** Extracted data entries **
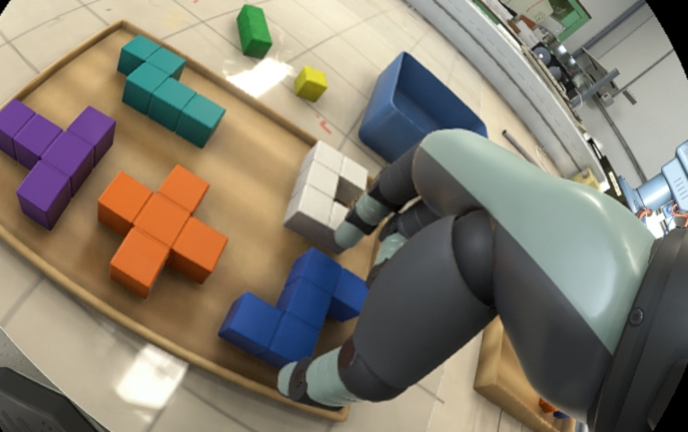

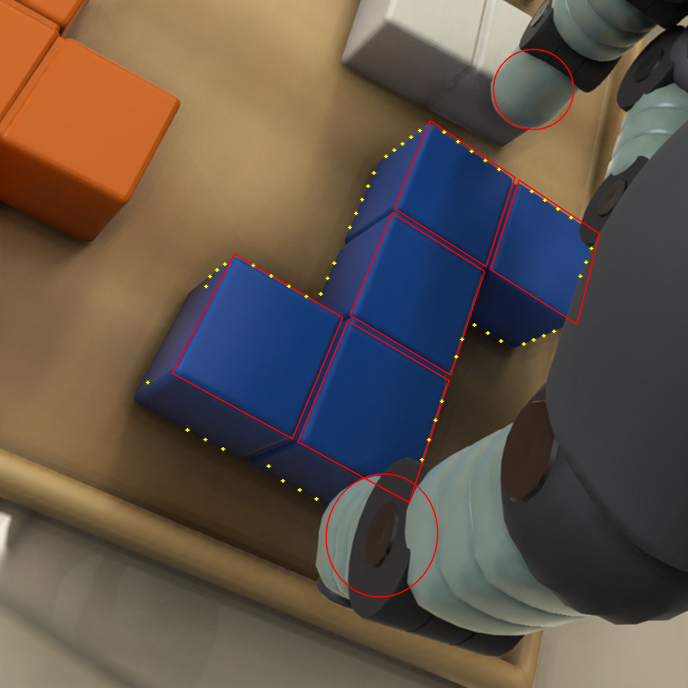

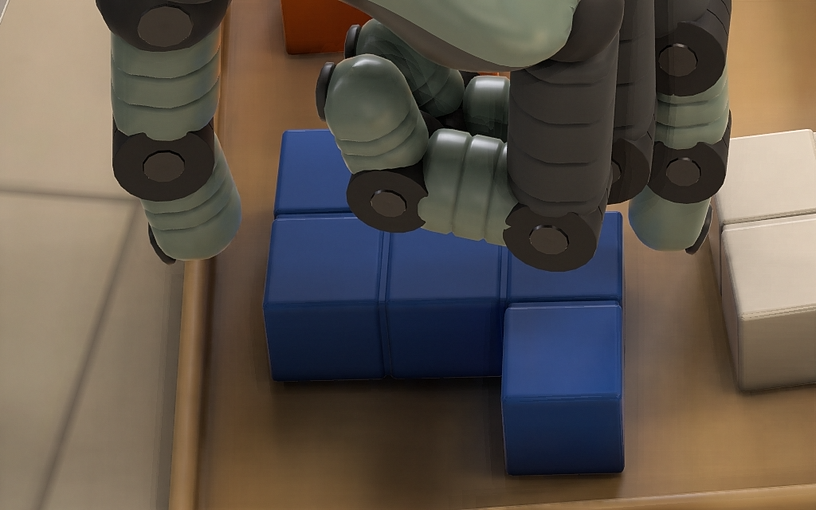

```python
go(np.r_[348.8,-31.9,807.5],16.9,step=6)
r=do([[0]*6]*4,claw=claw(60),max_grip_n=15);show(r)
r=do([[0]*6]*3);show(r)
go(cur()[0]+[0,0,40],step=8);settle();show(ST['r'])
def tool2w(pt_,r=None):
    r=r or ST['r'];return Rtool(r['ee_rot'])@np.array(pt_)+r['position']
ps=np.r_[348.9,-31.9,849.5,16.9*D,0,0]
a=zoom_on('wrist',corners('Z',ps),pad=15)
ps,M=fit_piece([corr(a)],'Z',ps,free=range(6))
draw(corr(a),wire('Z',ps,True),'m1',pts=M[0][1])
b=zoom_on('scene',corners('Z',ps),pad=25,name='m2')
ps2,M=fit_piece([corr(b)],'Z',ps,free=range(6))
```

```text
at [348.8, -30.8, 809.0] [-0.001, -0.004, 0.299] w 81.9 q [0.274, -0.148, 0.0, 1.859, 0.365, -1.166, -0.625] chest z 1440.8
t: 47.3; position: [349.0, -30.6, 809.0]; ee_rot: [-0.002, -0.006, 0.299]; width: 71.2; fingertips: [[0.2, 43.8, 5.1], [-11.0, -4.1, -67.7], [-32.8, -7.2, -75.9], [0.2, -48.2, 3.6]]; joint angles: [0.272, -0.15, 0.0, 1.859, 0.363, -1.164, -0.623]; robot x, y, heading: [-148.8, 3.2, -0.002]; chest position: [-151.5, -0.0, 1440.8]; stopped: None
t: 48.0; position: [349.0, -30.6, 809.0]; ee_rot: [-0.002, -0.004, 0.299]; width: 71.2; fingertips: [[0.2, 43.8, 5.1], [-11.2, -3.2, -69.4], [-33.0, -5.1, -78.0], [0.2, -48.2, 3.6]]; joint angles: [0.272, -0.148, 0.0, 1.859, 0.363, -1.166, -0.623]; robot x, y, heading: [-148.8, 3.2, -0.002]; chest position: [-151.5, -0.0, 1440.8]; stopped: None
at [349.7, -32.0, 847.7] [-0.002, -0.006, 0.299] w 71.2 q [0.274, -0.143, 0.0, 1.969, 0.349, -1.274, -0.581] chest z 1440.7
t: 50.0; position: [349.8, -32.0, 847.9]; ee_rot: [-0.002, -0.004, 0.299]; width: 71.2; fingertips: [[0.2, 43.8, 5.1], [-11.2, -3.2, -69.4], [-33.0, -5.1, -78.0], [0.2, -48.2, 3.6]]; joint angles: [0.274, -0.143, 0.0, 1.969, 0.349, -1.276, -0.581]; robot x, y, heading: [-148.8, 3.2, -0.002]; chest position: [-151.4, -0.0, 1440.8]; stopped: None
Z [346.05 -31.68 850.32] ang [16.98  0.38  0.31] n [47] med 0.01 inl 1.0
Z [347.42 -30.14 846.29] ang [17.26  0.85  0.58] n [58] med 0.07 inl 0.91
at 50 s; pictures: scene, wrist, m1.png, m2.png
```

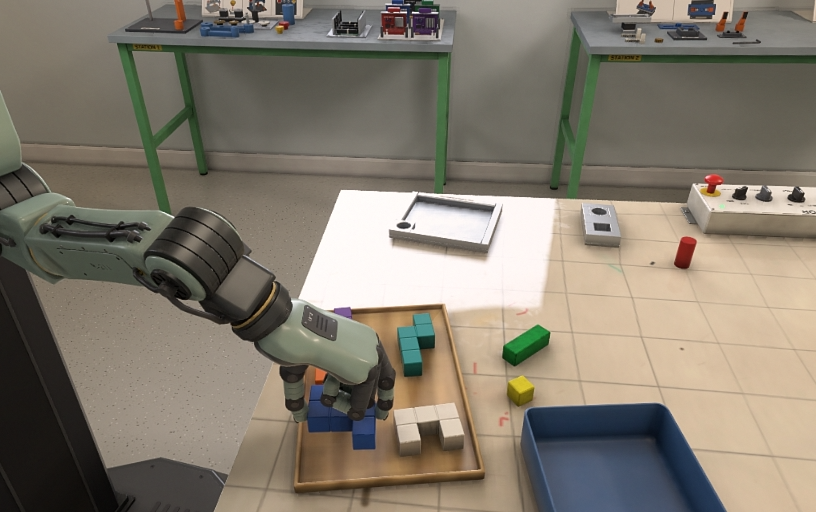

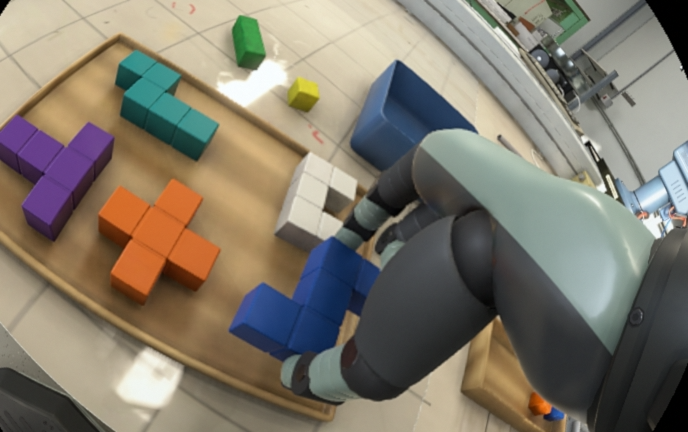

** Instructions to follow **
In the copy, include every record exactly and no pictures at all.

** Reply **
```python
go(np.r_[348.8,-31.9,807.5],16.9,step=6)
r=do([[0]*6]*4,claw=claw(60),max_grip_n=15);show(r)
r=do([[0]*6]*3);show(r)
go(cur()[0]+[0,0,40],step=8);settle();show(ST['r'])
def tool2w(pt_,r=None):
    r=r or ST['r'];return Rtool(r['ee_rot'])@np.array(pt_)+r['position']
ps=np.r_[348.9,-31.9,849.5,16.9*D,0,0]
a=zoom_on('wrist',corners('Z',ps),pad=15)
ps,M=fit_piece([corr(a)],'Z',ps,free=range(6))
draw(corr(a),wire('Z',ps,True),'m1',pts=M[0][1])
b=zoom_on('scene',corners('Z',ps),pad=25,name='m2')
ps2,M=fit_piece([corr(b)],'Z',ps,free=range(6))
```

```text
at [348.8, -30.8, 809.0] [-0.001, -0.004, 0.299] w 81.9 q [0.274, -0.148, 0.0, 1.859, 0.365, -1.166, -0.625] chest z 1440.8
t: 47.3; position: [349.0, -30.6, 809.0]; ee_rot: [-0.002, -0.006, 0.299]; width: 71.2; fingertips: [[0.2, 43.8, 5.1], [-11.0, -4.1, -67.7], [-32.8, -7.2, -75.9], [0.2, -48.2, 3.6]]; joint angles: [0.272, -0.15, 0.0, 1.859, 0.363, -1.164, -0.623]; robot x, y, heading: [-148.8, 3.2, -0.002]; chest position: [-151.5, -0.0, 1440.8]; stopped: None
t: 48.0; position: [349.0, -30.6, 809.0]; ee_rot: [-0.002, -0.004, 0.299]; width: 71.2; fingertips: [[0.2, 43.8, 5.1], [-11.2, -3.2, -69.4], [-33.0, -5.1, -78.0], [0.2, -48.2, 3.6]]; joint angles: [0.272, -0.148, 0.0, 1.859, 0.363, -1.166, -0.623]; robot x, y, heading: [-148.8, 3.2, -0.002]; chest position: [-151.5, -0.0, 1440.8]; stopped: None
at [349.7, -32.0, 847.7] [-0.002, -0.006, 0.299] w 71.2 q [0.274, -0.143, 0.0, 1.969, 0.349, -1.274, -0.581] chest z 1440.7
t: 50.0; position: [349.8, -32.0, 847.9]; ee_rot: [-0.002, -0.004, 0.299]; width: 71.2; fingertips: [[0.2, 43.8, 5.1], [-11.2, -3.2, -69.4], [-33.0, -5.1, -78.0], [0.2, -48.2, 3.6]]; joint angles: [0.274, -0.143, 0.0, 1.969, 0.349, -1.276, -0.581]; robot x, y, heading: [-148.8, 3.2, -0.002]; chest position: [-151.4, -0.0, 1440.8]; stopped: None
Z [346.05 -31.68 850.32] ang [16.98  0.38  0.31] n [47] med 0.01 inl 1.0
Z [347.42 -30.14 846.29] ang [17.26  0.85  0.58] n [58] med 0.07 inl 0.91
at 50 s; pictures: scene, wrist, m1.png, m2.png
```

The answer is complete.